The film can be about anything at all, as long as I’m making that audience react in a certain way to whatever I put on the screen – Alfred Hitchcock

Often, he would use point-of-view shots to make the audience intimately involved in the story, luring them into empathising with the main character’s plight. You can see this in his 1958 thriller about obsession, Vertigo. In it he used the now famous dolly zoom – a disorienting technique where the camera zooms in while it is simultaneously being pulled back – to allow viewers to experience the feeling of fear, shock and confusion at the same time that its protagonist is hit by vertigo, helping to create that emotional connection.

In Rear Window, the audience watches much of the film from the point of view of wheelchair-bound Stewart as he spies on his neighbours. Viewers see events unfold through Stewart’s eyes, uncovering clues about his neighbour’s murder at the same time as him, heightening the uneasy voyeuristic tension of the film.

Playing mind games

Getting his audience to invest this emotional involvement was key for the Hitchcock, so he could manipulate how they felt. This, he thought, was much more important than what the film was actually about. It was Hitchcock who popularised the term “MacGuffin”  a plot device that drives characters’ motivation and the story forward without intrinsic meaning.

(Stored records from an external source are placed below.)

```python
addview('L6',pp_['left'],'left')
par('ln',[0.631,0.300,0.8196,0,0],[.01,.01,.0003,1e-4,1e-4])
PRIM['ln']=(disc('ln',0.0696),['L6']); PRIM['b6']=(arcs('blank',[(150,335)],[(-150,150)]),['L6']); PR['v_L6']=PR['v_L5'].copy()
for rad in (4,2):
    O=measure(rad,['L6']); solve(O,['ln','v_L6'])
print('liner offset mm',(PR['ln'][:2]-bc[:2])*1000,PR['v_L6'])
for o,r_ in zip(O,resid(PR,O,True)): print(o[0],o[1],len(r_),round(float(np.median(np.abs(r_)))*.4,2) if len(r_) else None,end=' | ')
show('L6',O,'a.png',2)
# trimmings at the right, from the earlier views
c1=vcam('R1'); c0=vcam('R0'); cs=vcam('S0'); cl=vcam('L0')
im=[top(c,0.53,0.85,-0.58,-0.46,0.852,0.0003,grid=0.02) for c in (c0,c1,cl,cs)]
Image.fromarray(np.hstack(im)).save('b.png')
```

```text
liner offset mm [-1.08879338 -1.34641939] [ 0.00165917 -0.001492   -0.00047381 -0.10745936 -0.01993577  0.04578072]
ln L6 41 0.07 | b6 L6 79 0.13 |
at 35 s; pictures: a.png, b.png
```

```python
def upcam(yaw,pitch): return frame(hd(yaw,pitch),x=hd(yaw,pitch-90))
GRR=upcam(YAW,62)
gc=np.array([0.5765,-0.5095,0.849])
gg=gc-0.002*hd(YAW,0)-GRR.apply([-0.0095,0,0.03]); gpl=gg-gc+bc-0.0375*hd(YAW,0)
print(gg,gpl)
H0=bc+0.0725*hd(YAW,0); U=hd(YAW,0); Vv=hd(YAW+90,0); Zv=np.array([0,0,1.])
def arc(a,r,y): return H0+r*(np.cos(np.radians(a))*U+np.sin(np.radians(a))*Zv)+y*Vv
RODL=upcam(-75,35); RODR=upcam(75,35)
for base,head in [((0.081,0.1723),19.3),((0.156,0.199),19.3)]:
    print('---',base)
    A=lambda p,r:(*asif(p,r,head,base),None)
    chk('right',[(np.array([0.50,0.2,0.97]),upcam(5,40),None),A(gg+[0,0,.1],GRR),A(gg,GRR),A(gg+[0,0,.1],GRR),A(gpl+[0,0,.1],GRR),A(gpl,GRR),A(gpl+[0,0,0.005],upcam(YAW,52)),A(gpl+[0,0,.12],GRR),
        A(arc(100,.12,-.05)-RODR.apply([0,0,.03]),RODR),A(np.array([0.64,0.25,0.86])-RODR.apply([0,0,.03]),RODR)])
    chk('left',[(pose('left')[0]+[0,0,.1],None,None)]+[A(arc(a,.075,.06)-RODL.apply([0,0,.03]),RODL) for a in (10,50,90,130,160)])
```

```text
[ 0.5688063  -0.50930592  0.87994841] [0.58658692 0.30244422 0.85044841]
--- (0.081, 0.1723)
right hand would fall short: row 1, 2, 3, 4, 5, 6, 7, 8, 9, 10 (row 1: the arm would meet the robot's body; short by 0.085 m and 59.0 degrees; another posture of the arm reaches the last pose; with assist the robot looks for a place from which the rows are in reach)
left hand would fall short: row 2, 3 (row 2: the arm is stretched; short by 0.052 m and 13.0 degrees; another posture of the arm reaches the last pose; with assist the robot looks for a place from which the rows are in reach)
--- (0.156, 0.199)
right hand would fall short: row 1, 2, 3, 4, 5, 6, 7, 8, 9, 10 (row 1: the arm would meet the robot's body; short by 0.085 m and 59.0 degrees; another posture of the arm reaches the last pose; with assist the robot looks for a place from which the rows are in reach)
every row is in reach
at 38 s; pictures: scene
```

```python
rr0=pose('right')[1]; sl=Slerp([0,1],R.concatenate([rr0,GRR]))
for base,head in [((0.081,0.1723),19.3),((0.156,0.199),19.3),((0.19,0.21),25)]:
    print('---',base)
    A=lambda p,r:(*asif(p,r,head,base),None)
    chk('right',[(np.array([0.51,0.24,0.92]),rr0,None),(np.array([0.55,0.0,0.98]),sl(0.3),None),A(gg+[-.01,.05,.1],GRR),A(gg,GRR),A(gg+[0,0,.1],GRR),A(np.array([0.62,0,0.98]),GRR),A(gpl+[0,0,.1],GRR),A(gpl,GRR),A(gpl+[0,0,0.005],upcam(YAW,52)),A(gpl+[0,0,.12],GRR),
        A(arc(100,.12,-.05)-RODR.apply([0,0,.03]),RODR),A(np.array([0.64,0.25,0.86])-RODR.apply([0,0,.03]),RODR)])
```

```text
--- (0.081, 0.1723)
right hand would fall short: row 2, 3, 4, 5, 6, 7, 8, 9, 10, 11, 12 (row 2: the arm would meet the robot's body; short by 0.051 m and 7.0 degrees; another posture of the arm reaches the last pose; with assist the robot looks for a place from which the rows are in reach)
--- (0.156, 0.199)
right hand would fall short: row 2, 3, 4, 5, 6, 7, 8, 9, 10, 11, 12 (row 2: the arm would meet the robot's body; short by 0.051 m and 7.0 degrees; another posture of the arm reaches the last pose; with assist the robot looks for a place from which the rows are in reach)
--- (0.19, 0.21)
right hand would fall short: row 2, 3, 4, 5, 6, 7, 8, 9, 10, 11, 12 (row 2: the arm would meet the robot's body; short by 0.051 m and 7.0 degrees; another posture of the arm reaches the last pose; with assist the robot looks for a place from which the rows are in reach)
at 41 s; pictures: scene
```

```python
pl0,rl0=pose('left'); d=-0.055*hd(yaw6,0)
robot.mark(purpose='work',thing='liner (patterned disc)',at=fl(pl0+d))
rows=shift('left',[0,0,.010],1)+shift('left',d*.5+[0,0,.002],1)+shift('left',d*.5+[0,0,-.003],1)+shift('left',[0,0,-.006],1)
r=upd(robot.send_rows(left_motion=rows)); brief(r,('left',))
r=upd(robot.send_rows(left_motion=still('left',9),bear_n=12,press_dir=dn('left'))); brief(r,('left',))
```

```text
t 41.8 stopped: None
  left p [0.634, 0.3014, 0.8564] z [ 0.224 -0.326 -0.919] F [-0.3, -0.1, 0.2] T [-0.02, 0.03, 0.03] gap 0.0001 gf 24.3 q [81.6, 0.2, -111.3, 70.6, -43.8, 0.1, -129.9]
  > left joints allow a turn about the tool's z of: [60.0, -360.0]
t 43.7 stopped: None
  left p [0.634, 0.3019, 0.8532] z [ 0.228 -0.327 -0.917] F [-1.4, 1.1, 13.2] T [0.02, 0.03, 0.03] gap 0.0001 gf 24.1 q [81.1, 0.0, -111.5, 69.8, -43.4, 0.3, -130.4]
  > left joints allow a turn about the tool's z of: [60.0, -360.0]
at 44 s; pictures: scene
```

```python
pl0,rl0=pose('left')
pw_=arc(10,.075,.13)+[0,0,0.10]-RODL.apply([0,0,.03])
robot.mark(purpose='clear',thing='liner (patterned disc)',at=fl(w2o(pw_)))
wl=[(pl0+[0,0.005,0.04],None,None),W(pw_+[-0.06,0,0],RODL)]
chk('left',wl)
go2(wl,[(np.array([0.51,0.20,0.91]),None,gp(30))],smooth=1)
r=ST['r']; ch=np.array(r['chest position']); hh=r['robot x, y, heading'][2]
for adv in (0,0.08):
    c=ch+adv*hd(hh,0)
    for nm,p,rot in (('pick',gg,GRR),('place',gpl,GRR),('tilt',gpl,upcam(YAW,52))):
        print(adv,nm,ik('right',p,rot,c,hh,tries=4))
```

“I don’t care about content at all,” he told the BBC’s Wheldon. “The film can be about anything at all, as long as I’m making that audience react in a certain way to whatever I put on the screen. And if you begin to worry about the details of what are the papers about, that the spies are trying to steal, well that’s a lot of nonsense. I can’t be bothered about what the papers are that the spies are after.”

And Hitchcock knew that it was not necessary to show the audience everything to elicit this kind of intense feeling from them, and that what audiences imagine is often more terrifying than what they actually see.

In Psycho, there is an infamous scene that shows his mastery of composition and editing to extract maximum emotional reaction from cinema goers. As BBC Talking Movies’ Tom Brook said in 2020: “No verbal description of Psycho can convey its true visceral impact.” 

In the sequence, the character Marion Crane (Janet Leigh) is stabbed in the shower. The moment is shown in a rapid montage which cuts between images of the attacker with the knife in motion, juxtaposed with close-up shots of her terrified face, coupled with a dissonant, shrieking score. The fast pacing of the editing, impeccably in time with the jarring sounds, creates an acute sense of violence, vulnerability and panic in the viewer, without actually showing images of the knife going into the victim or explicit gore.

“Well, I deliberately made that pretty rough,” said Hitchcock. “But as the film developed, I put less and less physical horror into it because I was leaving that in the mind of the audience, and, as the film went on, there was less and less violence but the tension, in the mind of the viewer, was increased considerably. I was transferring it from the film into their minds.

“So, towards the end, I had no violence at all. But the audience by this time was screaming in agony. Thank goodness!”